- Occupation: Political scientist
- Known for: Research on ethnic politics and immigration
- Title: Professor of Political Science

Academic background
- Alma mater: Stanford University (PhD)

Academic work
- Discipline: Political science
- Institutions: University of California, San Diego
- Notable works: Why Muslim Integration Fails in Christian-Heritage Societies (2016)

= Claire Adida =

French political scientist

Claire Adida is Professor of Political Science at the University of California, San Diego. She is also a faculty affiliate at the Policy Design and Evaluation Lab, the Center for Comparative Immigration Studies, the Stanford Immigration Policy Lab, and the Evidence in Governance and Politics Group. She is on the editorial board of the American Political Science Review. She is known for research on comparative ethnic policies focusing on identity, immigration and integration, inter-group cooperation and conflict, as well as the use of survey experiments.
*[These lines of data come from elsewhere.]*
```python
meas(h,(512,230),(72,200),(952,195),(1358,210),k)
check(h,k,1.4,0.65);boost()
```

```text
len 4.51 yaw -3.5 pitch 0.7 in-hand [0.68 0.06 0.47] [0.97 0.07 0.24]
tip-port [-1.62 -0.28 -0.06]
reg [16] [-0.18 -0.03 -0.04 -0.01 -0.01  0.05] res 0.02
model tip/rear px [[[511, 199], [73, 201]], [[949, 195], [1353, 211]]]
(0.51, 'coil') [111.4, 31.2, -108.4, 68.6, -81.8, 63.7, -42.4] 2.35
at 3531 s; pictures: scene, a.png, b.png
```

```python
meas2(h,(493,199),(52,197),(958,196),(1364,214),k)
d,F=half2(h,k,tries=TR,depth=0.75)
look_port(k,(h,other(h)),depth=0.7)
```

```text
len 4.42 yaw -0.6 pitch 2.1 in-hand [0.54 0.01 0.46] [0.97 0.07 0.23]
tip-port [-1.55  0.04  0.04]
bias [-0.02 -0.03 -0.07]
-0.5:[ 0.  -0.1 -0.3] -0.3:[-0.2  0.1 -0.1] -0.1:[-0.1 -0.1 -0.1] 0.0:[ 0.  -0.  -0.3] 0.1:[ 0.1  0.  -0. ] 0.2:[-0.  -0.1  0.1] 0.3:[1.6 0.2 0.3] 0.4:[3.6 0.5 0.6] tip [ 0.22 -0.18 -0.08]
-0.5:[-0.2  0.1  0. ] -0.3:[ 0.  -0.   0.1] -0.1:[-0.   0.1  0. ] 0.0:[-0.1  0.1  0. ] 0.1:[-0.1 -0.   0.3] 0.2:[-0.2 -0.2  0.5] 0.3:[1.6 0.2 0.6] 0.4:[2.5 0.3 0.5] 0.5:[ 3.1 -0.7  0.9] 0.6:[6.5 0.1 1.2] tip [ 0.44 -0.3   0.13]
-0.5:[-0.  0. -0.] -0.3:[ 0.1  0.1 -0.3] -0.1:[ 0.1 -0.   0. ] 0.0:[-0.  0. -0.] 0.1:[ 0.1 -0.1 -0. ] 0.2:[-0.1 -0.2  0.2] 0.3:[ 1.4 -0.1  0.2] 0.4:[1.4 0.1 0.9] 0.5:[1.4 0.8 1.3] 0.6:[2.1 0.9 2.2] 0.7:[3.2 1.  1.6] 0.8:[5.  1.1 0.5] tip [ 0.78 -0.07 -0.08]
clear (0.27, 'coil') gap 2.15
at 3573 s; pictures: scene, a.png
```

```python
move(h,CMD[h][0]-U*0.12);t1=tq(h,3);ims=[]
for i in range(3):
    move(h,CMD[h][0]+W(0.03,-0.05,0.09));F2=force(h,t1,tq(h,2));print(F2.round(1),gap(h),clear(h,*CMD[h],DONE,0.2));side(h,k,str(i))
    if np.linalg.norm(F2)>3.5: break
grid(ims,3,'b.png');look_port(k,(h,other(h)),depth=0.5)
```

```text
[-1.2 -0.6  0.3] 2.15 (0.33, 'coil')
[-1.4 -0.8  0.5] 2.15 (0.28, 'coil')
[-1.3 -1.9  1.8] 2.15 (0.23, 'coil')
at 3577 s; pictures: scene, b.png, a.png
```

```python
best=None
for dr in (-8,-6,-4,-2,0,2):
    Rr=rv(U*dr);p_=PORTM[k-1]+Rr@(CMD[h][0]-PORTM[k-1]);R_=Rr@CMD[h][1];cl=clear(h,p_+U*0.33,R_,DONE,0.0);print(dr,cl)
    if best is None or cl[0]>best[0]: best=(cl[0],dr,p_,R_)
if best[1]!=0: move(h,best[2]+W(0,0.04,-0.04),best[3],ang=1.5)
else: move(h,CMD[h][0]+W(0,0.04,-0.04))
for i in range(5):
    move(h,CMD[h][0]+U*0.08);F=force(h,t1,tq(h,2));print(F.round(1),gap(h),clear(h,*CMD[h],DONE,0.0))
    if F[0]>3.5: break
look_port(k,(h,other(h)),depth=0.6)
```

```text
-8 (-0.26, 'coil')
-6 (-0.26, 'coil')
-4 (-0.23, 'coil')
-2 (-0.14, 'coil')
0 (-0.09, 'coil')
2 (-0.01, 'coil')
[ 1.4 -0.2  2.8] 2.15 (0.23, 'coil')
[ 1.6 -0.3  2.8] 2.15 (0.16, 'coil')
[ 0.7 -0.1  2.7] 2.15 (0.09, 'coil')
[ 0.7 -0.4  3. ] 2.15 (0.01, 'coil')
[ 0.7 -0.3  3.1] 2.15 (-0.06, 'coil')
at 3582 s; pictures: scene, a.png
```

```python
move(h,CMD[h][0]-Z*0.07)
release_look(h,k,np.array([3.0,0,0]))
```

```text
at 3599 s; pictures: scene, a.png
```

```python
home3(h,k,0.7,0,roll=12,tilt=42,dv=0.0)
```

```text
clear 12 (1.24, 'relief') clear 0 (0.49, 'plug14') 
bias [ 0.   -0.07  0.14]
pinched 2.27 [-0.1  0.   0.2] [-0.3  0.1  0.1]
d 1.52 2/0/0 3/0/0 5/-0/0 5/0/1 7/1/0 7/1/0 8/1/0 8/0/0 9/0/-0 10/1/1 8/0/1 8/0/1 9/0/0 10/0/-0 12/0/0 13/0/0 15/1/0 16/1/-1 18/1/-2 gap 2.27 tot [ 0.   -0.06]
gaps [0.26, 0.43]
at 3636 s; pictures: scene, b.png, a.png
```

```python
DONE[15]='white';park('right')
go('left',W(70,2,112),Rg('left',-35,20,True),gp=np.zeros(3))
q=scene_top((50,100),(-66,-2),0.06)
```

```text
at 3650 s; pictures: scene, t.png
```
== Education and career ==
Adida has a PhD in political science from Stanford University. Her research projects have covered how voters in West Africa hold politicians accountable; the experience of Somalis who immigrate to the United States, how to increase inclusionary attitudes towards Syrian refugees, among other topics.

== Personal life ==
Her partner is Jennifer Burney, Associate Professor and the Marshall Saunders Chancellor's Endowed Chair in Global Climate Policy and Research at the University of California, San Diego. They have two children.